Childrey’s candidacy challenged for not listing ‘deadname’ on paperwork

COLUMBUS, Ohio — A second transgender candidate for the Ohio legislature is now in danger of being kept off the ballot for not listing her “deadname” on campaign paperwork.

On Friday, Mercer County Republican Party Chair Robert Hibner asked the Mercer County Board of Elections to reject campaign petitions filed by Arienne Childrey of Auglaize County, according to a copy of the protest provided by the elections board.

Childrey, a Democrat, is seeking to unseat Republican state Rep. Angie King of Mercer County in House District 84, which covers Mercer County and parts of Auglaize and Darke counties.

While the Mercer County Board of Elections certified Childrey’s petitions last month, Hibner’s protest claims that she violated a little-known 1995 state law requiring candidates for public office in Ohio to list both their current name and any other names they went by in the past five years on their petition sheets.

Hibner claimed that Childrey went by her birth name within the past year.

The Mercer County Board of Elections has scheduled a hearing on Jan. 18 to consider the protest, according to Kristi Rable, the board’s deputy director.

In a statement posted to X, Childrey noted that the requirement to list her prior name wasn’t mentioned in the 33-page candidate guide issued by the Ohio Secretary of State’s office. “Had I known of this provision and tried to comply — which I certainly would’ve, my legal name and deadname simply could not have fit in the space provided on the candidacy documents,” Childrey wrote.

For many transgender people, referring to them by their “deadname” – their birth name that they went by before transitioning – can be “quite invalidating or traumatic,” according to the Cleveland Clinic.

Hibner’s protest letter was first reported by The Daily Standard of Celina, Ohio.

If Hibner’s protest is successful, Childrey would be the second transgender would-be candidate for the Ohio House to be disqualified from running because of the law.
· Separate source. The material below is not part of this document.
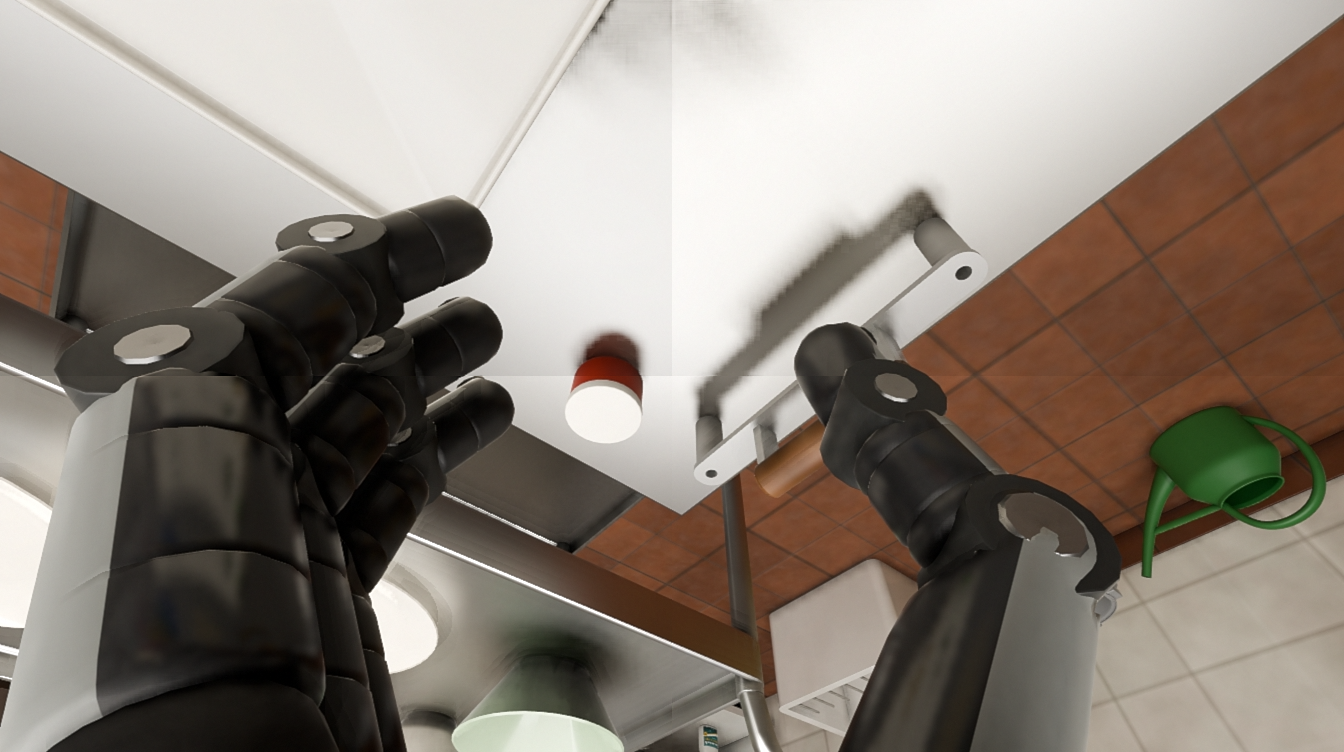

Last week, the Stark County Board of Elections voted unanimously to disqualify Vanessa Joy, who filed to run for a House seat being vacated after this year by Republican state Rep. Reggie Stoltzfus. Joy is appealing the board’s ruling.
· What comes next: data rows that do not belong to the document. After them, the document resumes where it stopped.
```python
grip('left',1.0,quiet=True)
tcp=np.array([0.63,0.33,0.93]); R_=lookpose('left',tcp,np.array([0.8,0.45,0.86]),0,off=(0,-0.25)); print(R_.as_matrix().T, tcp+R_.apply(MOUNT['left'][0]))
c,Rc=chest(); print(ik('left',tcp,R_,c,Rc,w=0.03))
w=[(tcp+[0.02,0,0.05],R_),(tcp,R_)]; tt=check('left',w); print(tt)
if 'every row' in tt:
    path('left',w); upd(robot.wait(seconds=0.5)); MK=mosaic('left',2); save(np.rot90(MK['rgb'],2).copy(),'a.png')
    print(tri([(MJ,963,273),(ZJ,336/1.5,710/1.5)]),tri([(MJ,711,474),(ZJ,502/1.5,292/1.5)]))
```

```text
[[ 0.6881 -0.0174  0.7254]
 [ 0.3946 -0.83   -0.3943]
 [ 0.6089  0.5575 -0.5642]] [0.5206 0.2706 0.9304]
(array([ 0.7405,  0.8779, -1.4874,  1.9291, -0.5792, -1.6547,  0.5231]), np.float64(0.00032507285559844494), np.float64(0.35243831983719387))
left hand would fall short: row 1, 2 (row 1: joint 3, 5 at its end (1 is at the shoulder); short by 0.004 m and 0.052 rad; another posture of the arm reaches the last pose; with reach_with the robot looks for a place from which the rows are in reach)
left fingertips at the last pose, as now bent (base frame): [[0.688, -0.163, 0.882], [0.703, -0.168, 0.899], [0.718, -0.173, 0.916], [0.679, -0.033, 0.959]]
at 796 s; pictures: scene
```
A third transgender Ohio House candidate, Bobbie Arnold of Preble County, initially said last week that she, too, had been disqualified for not putting her prior name on her petitions. However, Arnold later walked back that claim, and the Montgomery County Board of Elections certified her petitions to run against Republican state Rep. Rodney Creech, also of Preble County.
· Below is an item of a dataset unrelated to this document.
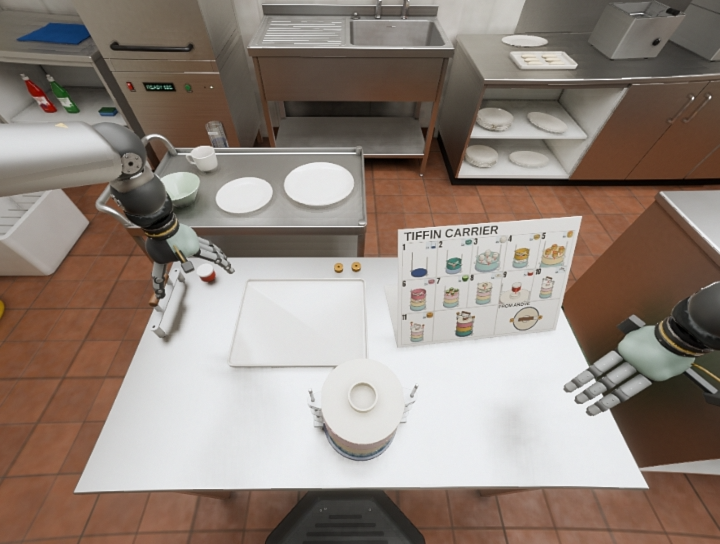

As of late Monday morning, no protest had been filed against Arnold’s petitions, according to the Montgomery County Board of Elections.

Ari Faber, a transgender Ohio Senate candidate from Athens, filed to run under her birth name of Iva Faber, as she has not yet legally changed her name.

All four are political newcomers who live in solidly Republican, mostly rural districts. All but Faber have said that they were motivated to run for state legislature by Republican lawmakers, who have introduced a number anti-transgender measures in the past year – most notably House Bill 68, which would prohibit transgender athletes from playing women’s sports and ban minors from receiving gender-affirming medical treatment.